Checking my resistor values

I really don't know much on electronics and most of what I know to date is self taught. I'm have a difficult time understanding transistors so I'm trying to check that I have the right resistors for my circuit.

I have a Fairchild TIL-122 Darlington NPN transistor that I'm trying to use to drive a Toshiba TLN-108(F) IR LED. The LED can burst at up to 1A so I'm wanting to do that as close as possible, but since people say datasheets tend to be wrong, I'm aiming at 900mA.

The TIL122 has a current gain ratio of 1000. So because I want about 900mA off the collector, that means I need .9mA off the base. Since the arduino pin supplies 20mA, that means I'll need a resistance of around 172ohms. Correct? This will pull the 900mA I need on the collector to power the LED.

What I'm confused about is what resistor I need in series off the collector. Can someone explain how to figure this out?

The open loop gain of the transistor is only a nominal value.

You might want to consider driving the transistor hard on and limit current through the LED via either a control resistor or a constant current driver.

If using a control resistor, then, based on a supply voltage of 12 volts, assuming a voltage "loss" across the transistor of 0.7 volts and an LED drive voltage of 2 volts, then you need to drop 12-(0.7 + 2) volts across the control resistor viz 9.3 volts. With a current flow of 900mA the resistor value is 10.3ohms. Say 10ohms

Power rating will be 8.6watts, so say 15watts

To ensure the transistor is turned hard on I'd suggest sinking at least 10mA into the base, so try using a 390ohm drive resistor

Note also that the transistor will be dissipating 0.9 x 0.7 volts = 0.63 watts so will need a heat sink.

You'd be better using a mosfet which has virtually 0 volts drop so the control resistor will need raising to around 110ohms. The trigger resistor can be quite a high value, say 4k7

You'll also need the forward volt drop of the IR LED.

Also, you'll not want to control that 0.9A just by calculating Base current for gain. You want to fully saturate the transistor, to use a a switch, and then use an appropriate resistor in the CE leg.

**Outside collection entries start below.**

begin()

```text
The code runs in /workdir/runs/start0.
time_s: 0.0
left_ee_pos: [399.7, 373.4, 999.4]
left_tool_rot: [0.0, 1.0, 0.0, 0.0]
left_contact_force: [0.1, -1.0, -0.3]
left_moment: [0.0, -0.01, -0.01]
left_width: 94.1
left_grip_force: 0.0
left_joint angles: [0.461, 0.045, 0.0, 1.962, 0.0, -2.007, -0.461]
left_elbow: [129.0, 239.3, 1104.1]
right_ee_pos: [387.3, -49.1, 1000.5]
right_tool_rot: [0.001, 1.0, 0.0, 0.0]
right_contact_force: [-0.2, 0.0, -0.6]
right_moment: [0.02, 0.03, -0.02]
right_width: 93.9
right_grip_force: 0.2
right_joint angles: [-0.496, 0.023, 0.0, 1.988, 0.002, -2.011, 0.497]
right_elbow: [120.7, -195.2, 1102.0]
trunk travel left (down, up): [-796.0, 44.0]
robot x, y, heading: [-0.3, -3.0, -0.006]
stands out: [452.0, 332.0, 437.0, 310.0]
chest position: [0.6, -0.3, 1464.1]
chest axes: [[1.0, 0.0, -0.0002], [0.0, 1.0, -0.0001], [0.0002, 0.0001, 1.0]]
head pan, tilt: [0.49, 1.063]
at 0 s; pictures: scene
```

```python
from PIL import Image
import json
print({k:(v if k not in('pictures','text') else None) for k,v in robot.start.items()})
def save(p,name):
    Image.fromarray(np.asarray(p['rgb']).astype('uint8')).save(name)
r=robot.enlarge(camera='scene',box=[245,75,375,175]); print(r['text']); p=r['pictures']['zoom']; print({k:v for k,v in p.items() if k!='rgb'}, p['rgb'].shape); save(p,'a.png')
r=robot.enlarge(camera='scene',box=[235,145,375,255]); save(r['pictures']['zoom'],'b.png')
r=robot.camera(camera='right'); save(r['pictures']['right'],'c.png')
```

Since you want 0.9A you'll also have to consider the power being dissipated in that resistor, as it's likely to be well above a standard 1/4 or 1/2W resistor, probably more like a couple of Watts.

If you try using the transistor outside of saturation then you'll be effectively trying to dissipate that power int he transistor which means it will be getting very hot and probably dying quite quickly.

Drive voltage via an Arduino pin will be 5V

A Darlington will typically have 1.4v drop across the Base/Emitter junction.

The LED forward voltage is required to complete any calculation.

As well as what every one else says apart from the resistor power ratings stuff:-

but since people say datasheets tend to be wrong, I'm aiming at 900mA.

Data sheets are not wrong but you need to understand them. That 1A value is given under absolute maximum but here is a note:-

Note 1: Pulse width ?100?s, repetitive frequency = 100 Hz

This means to achieve this the LED needs to be on less that 0.1mS and off for at least 10mS, that is a 100 : 1 duty cycle. Can you ensure this happens? This duty cycle means you can also reduce the power ratings of the resistor to 1/100th of the constant current values.

Since the arduino pin supplies 20mA, that means I'll need a resistance of around 172ohms. Correct?

No it will only supply 20mA if you let it. You only need to use a 1K resistor or so, it is not critical.

To get 900mA you need at 5V to have a series resistor of:-
Supply - Vce - diode forward drop = voltage across the resistor
5 - 1.4 - 1.3 = 2.3V across the resistor
So the resistor needs to be:-
2.3 / 0.9 = 2.5 Ohms

That is a silly value and points you to the fact that you are doing it wrong. In fact with large currents down an LED you need a constant current supply to drive it.

However, the whole concept of driving the LED so hard is wrong, what are you doing with the LED that needs driving it for so short a duty cycle and as hard as this?

Grumpy_Mike:
However, the whole concept of driving the LED so hard is wrong, what are you doing with the LED that needs driving it for so short a duty cycle and as hard as this?

It'll be mounted on the wall, above the door, across the room for remote controlling of my TV, AC, and lights. All via IR.

So you will not be driving it with such a short duty cycle then so stick to the maximum continuous current of 100mA. Then the resistor calculation will produce a sensible resistor value. Use the next highest standard value from your calculation.